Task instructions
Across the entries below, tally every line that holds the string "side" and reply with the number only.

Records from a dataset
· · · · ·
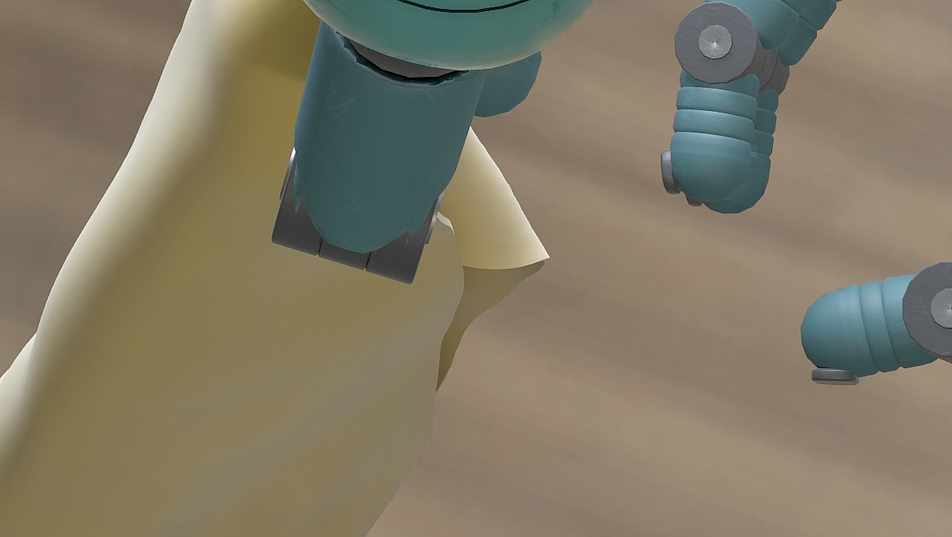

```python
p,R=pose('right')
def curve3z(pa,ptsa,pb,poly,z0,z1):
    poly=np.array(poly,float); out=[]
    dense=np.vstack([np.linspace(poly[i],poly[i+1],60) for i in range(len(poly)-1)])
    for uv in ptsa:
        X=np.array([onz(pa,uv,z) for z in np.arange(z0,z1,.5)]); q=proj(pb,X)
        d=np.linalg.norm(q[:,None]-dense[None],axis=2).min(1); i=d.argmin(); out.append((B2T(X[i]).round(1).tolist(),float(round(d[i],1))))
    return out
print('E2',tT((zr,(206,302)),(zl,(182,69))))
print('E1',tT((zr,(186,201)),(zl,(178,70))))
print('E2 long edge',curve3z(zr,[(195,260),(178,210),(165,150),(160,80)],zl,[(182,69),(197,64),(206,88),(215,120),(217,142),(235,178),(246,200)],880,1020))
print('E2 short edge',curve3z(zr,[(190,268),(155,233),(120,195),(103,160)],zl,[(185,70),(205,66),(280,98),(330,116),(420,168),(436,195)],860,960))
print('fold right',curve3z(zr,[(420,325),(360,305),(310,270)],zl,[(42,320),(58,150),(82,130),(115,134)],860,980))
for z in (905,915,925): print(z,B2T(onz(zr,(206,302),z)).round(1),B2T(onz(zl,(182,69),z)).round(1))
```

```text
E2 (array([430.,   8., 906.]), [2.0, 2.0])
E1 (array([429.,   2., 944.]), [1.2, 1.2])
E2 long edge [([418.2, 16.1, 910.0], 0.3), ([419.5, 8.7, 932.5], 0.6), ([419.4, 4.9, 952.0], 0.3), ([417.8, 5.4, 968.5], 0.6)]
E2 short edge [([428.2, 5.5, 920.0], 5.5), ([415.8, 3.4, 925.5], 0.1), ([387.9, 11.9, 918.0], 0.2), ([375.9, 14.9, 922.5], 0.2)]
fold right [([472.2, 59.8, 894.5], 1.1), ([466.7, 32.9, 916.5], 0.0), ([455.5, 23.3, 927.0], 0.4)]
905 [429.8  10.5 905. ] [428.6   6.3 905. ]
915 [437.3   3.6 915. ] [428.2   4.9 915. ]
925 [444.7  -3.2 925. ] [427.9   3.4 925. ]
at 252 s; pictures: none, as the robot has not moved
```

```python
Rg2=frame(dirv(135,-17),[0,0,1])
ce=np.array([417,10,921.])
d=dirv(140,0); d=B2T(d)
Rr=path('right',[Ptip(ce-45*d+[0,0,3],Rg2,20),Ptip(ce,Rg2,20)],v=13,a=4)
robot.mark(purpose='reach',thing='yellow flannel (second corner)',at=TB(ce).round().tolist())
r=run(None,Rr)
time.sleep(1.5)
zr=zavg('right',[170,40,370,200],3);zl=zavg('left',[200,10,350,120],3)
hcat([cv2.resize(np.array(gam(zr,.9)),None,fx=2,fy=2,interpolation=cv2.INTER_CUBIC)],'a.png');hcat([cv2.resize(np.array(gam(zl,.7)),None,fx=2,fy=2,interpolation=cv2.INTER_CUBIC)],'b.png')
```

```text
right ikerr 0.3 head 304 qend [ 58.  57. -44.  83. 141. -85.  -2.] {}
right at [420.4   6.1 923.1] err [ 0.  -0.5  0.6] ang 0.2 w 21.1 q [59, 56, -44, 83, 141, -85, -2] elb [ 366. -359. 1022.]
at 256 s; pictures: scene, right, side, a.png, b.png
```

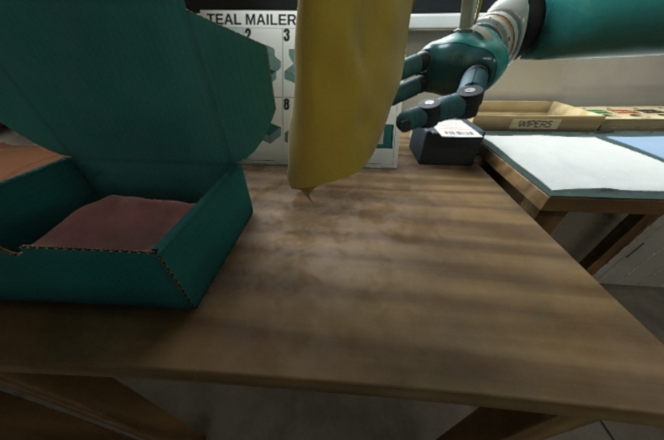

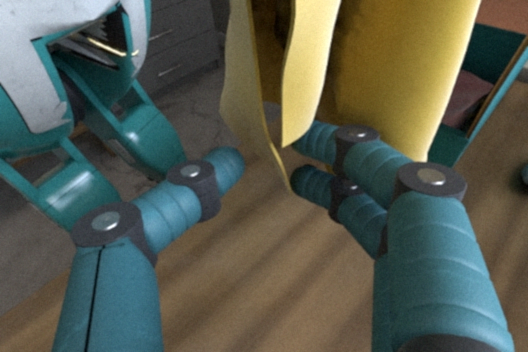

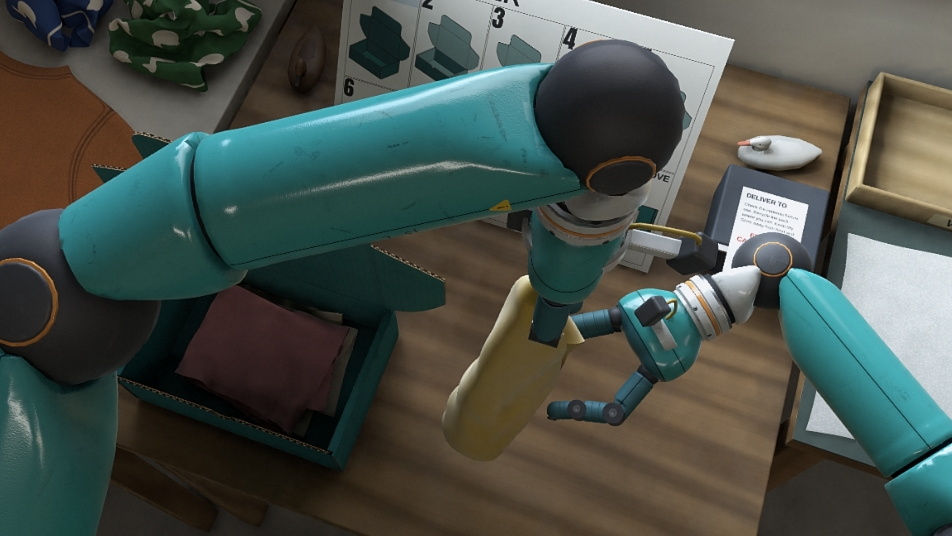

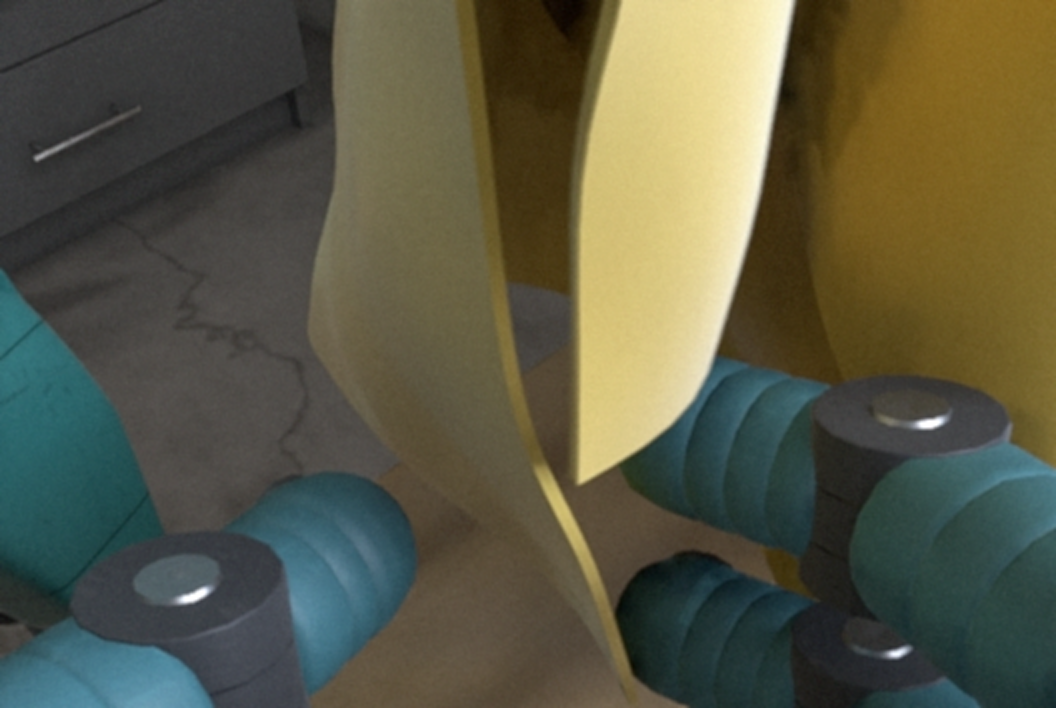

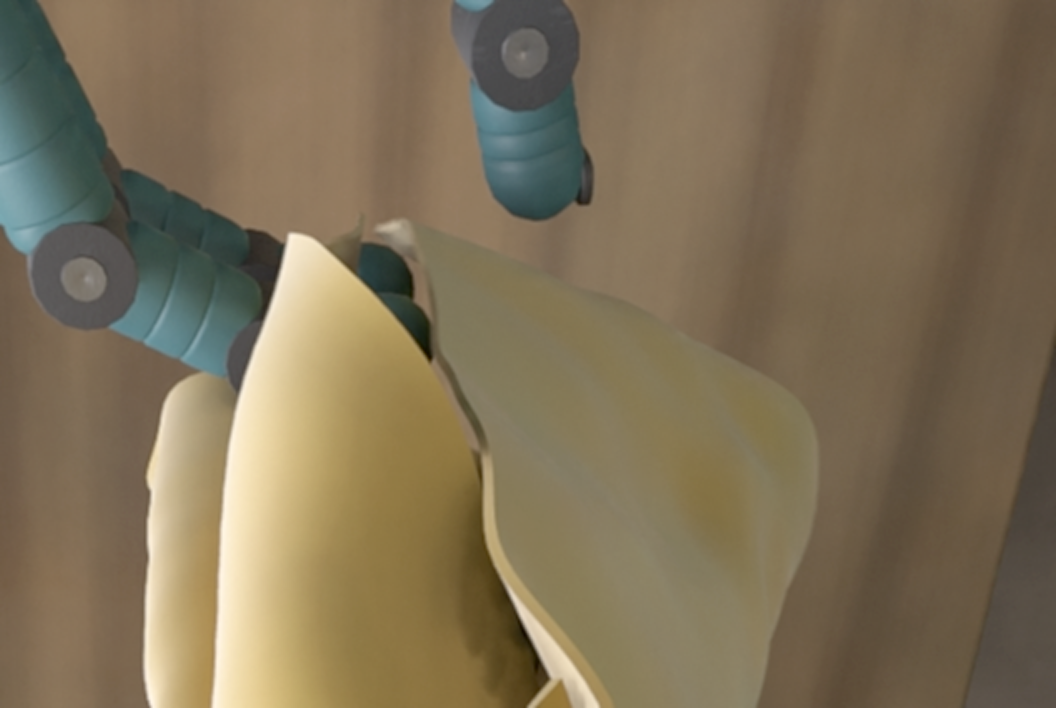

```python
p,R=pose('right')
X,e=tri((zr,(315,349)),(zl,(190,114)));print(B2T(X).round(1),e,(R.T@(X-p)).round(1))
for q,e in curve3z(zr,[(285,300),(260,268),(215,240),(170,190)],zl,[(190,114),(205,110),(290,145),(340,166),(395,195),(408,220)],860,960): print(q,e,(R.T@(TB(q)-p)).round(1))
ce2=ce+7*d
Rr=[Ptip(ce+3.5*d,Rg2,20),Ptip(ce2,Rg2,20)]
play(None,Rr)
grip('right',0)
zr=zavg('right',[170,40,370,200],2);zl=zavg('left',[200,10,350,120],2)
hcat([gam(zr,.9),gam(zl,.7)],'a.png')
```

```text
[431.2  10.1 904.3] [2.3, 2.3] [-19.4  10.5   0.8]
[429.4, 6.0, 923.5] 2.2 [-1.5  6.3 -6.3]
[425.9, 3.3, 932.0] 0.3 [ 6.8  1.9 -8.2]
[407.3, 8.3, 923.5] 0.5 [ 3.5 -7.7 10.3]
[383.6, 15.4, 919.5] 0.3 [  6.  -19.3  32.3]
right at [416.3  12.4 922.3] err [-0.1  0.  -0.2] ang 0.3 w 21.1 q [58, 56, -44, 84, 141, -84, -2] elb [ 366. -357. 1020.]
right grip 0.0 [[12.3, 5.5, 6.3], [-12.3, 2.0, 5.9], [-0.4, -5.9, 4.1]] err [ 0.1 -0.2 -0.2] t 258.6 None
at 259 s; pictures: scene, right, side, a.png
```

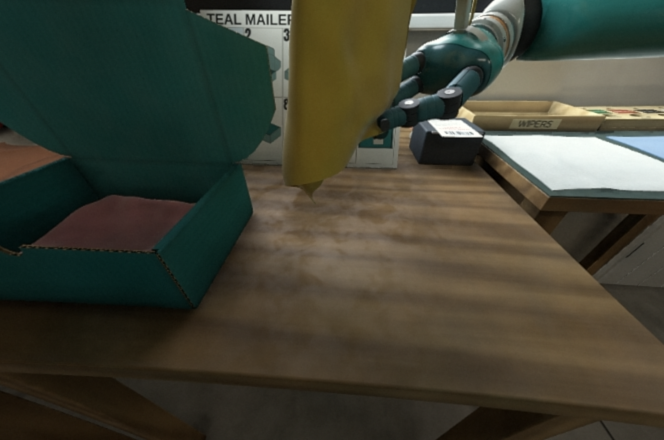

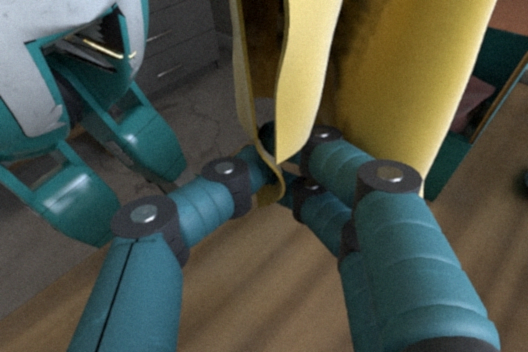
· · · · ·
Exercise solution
2